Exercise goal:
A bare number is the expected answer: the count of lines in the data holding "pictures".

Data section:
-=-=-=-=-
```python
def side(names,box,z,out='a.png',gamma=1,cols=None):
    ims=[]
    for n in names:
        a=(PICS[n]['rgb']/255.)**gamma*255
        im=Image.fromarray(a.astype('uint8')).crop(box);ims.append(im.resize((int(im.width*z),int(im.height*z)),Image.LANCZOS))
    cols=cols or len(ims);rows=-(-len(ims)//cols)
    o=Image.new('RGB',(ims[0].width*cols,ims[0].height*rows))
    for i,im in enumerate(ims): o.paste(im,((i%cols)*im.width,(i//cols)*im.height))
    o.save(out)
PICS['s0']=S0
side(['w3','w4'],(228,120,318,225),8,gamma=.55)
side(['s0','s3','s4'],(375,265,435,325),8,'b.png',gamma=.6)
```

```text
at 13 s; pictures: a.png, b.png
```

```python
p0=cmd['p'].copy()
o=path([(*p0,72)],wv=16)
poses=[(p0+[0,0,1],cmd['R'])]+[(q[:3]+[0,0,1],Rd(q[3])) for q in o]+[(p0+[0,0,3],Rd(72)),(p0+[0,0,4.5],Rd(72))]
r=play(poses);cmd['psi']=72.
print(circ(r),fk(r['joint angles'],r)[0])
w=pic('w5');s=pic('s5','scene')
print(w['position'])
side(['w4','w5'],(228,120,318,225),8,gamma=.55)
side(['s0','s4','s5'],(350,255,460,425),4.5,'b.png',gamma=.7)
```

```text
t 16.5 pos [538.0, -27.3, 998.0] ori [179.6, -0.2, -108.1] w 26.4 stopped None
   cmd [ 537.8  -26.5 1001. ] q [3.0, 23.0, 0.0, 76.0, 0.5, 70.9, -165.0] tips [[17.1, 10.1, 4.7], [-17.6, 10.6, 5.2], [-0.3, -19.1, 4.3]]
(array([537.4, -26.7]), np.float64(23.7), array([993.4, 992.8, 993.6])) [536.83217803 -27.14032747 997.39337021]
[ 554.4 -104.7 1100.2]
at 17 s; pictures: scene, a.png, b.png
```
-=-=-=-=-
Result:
2